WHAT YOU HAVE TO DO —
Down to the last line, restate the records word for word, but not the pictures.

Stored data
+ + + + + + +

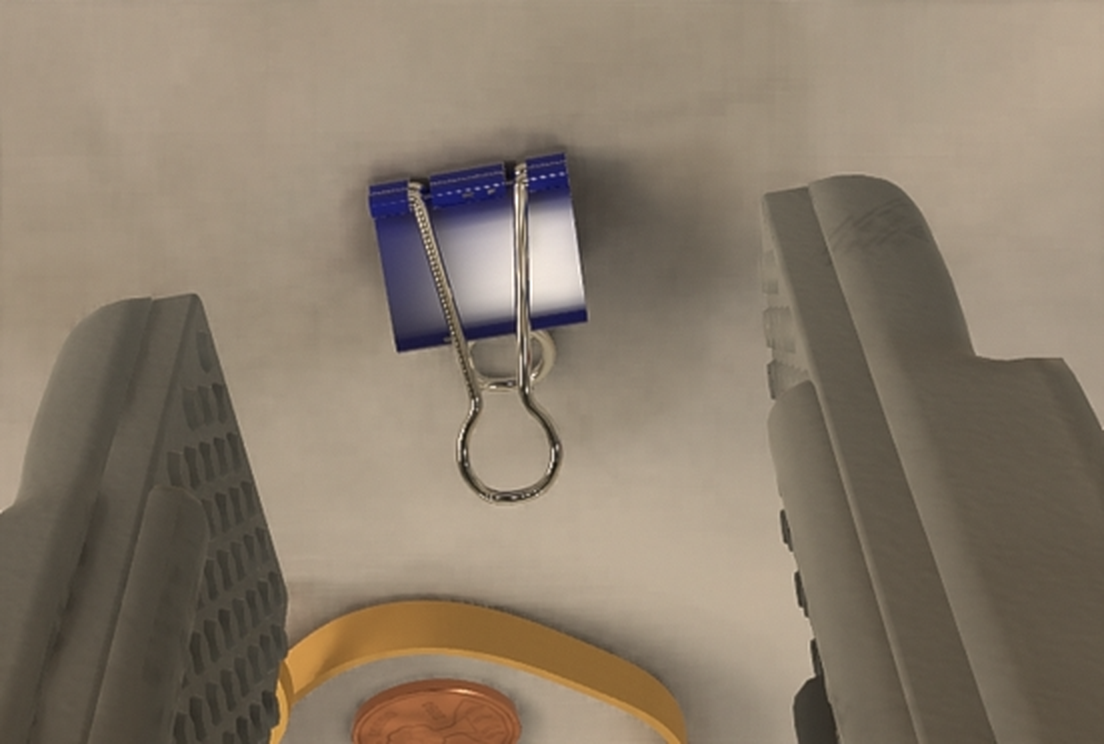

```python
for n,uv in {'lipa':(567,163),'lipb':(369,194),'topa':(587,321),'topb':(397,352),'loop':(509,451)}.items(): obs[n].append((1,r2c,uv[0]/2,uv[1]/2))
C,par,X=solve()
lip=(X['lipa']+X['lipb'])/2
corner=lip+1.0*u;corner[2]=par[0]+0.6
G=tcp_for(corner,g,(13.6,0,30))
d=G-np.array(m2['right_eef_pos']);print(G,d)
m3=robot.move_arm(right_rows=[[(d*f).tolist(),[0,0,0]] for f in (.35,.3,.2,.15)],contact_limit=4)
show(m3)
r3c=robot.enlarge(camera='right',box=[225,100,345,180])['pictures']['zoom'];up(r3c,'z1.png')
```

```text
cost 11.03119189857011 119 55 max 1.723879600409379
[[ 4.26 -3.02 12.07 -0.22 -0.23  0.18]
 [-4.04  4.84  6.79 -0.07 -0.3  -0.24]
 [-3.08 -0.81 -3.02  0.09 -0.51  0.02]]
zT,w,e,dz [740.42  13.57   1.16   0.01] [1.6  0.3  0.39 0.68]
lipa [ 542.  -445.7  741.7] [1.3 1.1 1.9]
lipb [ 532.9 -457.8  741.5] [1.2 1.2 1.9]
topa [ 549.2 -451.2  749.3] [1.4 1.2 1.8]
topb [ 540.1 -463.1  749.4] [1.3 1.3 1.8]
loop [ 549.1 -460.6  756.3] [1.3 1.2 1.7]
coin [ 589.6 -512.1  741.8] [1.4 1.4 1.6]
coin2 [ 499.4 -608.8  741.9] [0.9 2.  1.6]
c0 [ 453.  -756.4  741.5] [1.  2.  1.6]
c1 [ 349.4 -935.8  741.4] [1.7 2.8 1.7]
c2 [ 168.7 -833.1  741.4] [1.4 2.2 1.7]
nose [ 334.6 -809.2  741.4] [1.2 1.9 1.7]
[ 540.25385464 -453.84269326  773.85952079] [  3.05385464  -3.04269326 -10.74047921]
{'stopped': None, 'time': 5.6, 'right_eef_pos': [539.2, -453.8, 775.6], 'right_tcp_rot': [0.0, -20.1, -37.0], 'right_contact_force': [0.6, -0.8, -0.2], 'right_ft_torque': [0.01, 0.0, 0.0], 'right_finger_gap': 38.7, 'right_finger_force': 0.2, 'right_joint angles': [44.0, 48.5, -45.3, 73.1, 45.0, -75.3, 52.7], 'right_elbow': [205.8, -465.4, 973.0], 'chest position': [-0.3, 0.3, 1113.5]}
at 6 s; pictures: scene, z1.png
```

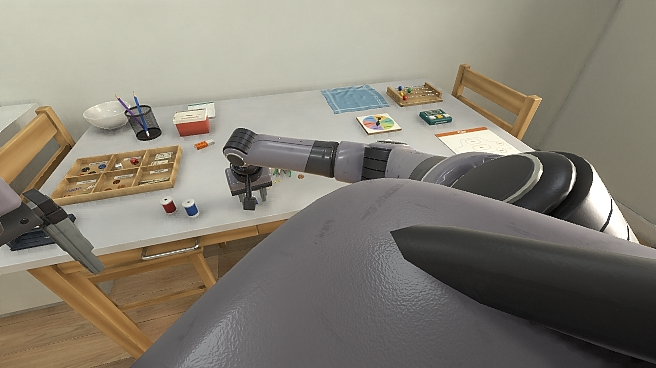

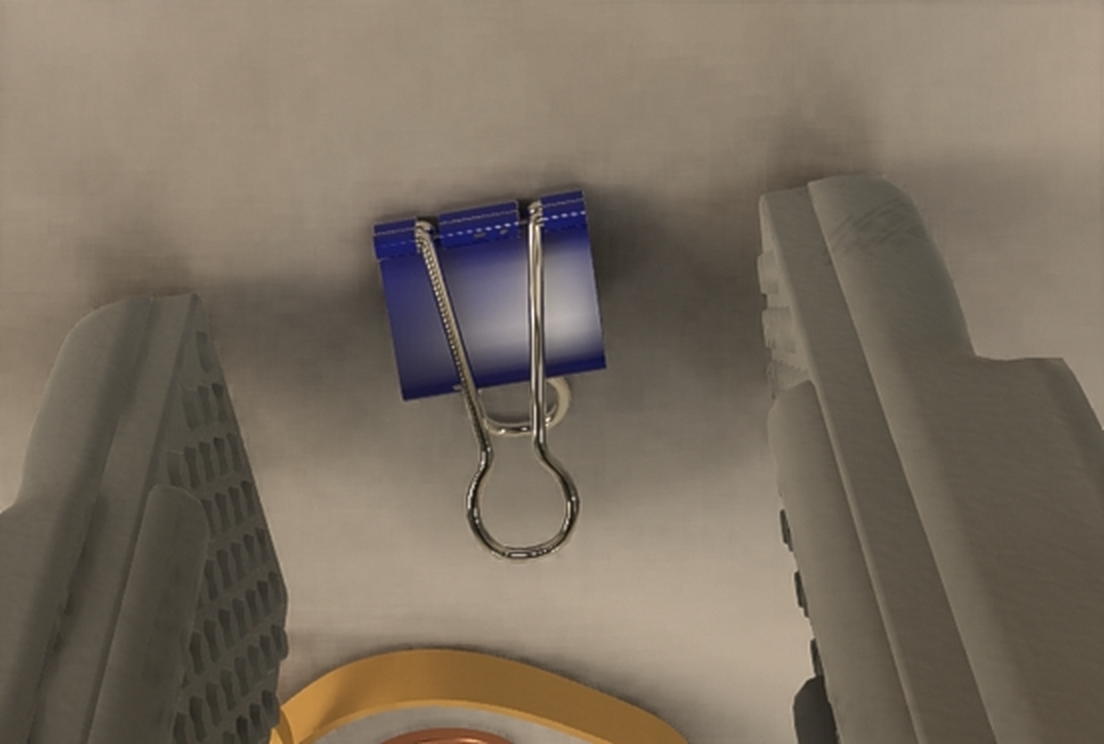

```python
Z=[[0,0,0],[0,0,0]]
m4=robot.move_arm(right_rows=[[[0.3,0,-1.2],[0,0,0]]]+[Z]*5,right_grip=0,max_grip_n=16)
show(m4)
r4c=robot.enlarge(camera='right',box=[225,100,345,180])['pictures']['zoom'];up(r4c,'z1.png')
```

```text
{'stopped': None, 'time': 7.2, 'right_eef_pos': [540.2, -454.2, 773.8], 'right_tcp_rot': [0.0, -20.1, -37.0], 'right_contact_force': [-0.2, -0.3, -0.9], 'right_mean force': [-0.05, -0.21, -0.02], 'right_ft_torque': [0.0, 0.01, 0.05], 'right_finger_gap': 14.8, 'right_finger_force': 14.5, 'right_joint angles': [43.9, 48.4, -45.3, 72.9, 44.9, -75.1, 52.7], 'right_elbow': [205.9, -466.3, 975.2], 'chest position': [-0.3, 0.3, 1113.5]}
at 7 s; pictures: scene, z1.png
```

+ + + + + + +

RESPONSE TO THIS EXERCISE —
```python
for n,uv in {'lipa':(567,163),'lipb':(369,194),'topa':(587,321),'topb':(397,352),'loop':(509,451)}.items(): obs[n].append((1,r2c,uv[0]/2,uv[1]/2))
C,par,X=solve()
lip=(X['lipa']+X['lipb'])/2
corner=lip+1.0*u;corner[2]=par[0]+0.6
G=tcp_for(corner,g,(13.6,0,30))
d=G-np.array(m2['right_eef_pos']);print(G,d)
m3=robot.move_arm(right_rows=[[(d*f).tolist(),[0,0,0]] for f in (.35,.3,.2,.15)],contact_limit=4)
show(m3)
r3c=robot.enlarge(camera='right',box=[225,100,345,180])['pictures']['zoom'];up(r3c,'z1.png')
```

```text
cost 11.03119189857011 119 55 max 1.723879600409379
[[ 4.26 -3.02 12.07 -0.22 -0.23  0.18]
 [-4.04  4.84  6.79 -0.07 -0.3  -0.24]
 [-3.08 -0.81 -3.02  0.09 -0.51  0.02]]
zT,w,e,dz [740.42  13.57   1.16   0.01] [1.6  0.3  0.39 0.68]
lipa [ 542.  -445.7  741.7] [1.3 1.1 1.9]
lipb [ 532.9 -457.8  741.5] [1.2 1.2 1.9]
topa [ 549.2 -451.2  749.3] [1.4 1.2 1.8]
topb [ 540.1 -463.1  749.4] [1.3 1.3 1.8]
loop [ 549.1 -460.6  756.3] [1.3 1.2 1.7]
coin [ 589.6 -512.1  741.8] [1.4 1.4 1.6]
coin2 [ 499.4 -608.8  741.9] [0.9 2.  1.6]
c0 [ 453.  -756.4  741.5] [1.  2.  1.6]
c1 [ 349.4 -935.8  741.4] [1.7 2.8 1.7]
c2 [ 168.7 -833.1  741.4] [1.4 2.2 1.7]
nose [ 334.6 -809.2  741.4] [1.2 1.9 1.7]
[ 540.25385464 -453.84269326  773.85952079] [  3.05385464  -3.04269326 -10.74047921]
{'stopped': None, 'time': 5.6, 'right_eef_pos': [539.2, -453.8, 775.6], 'right_tcp_rot': [0.0, -20.1, -37.0], 'right_contact_force': [0.6, -0.8, -0.2], 'right_ft_torque': [0.01, 0.0, 0.0], 'right_finger_gap': 38.7, 'right_finger_force': 0.2, 'right_joint angles': [44.0, 48.5, -45.3, 73.1, 45.0, -75.3, 52.7], 'right_elbow': [205.8, -465.4, 973.0], 'chest position': [-0.3, 0.3, 1113.5]}
at 6 s; pictures: scene, z1.png
```



```python
Z=[[0,0,0],[0,0,0]]
m4=robot.move_arm(right_rows=[[[0.3,0,-1.2],[0,0,0]]]+[Z]*5,right_grip=0,max_grip_n=16)
show(m4)
r4c=robot.enlarge(camera='right',box=[225,100,345,180])['pictures']['zoom'];up(r4c,'z1.png')
```

```text
{'stopped': None, 'time': 7.2, 'right_eef_pos': [540.2, -454.2, 773.8], 'right_tcp_rot': [0.0, -20.1, -37.0], 'right_contact_force': [-0.2, -0.3, -0.9], 'right_mean force': [-0.05, -0.21, -0.02], 'right_ft_torque': [0.0, 0.01, 0.05], 'right_finger_gap': 14.8, 'right_finger_force': 14.5, 'right_joint angles': [43.9, 48.4, -45.3, 72.9, 44.9, -75.1, 52.7], 'right_elbow': [205.9, -466.3, 975.2], 'chest position': [-0.3, 0.3, 1113.5]}
at 7 s; pictures: scene, z1.png
```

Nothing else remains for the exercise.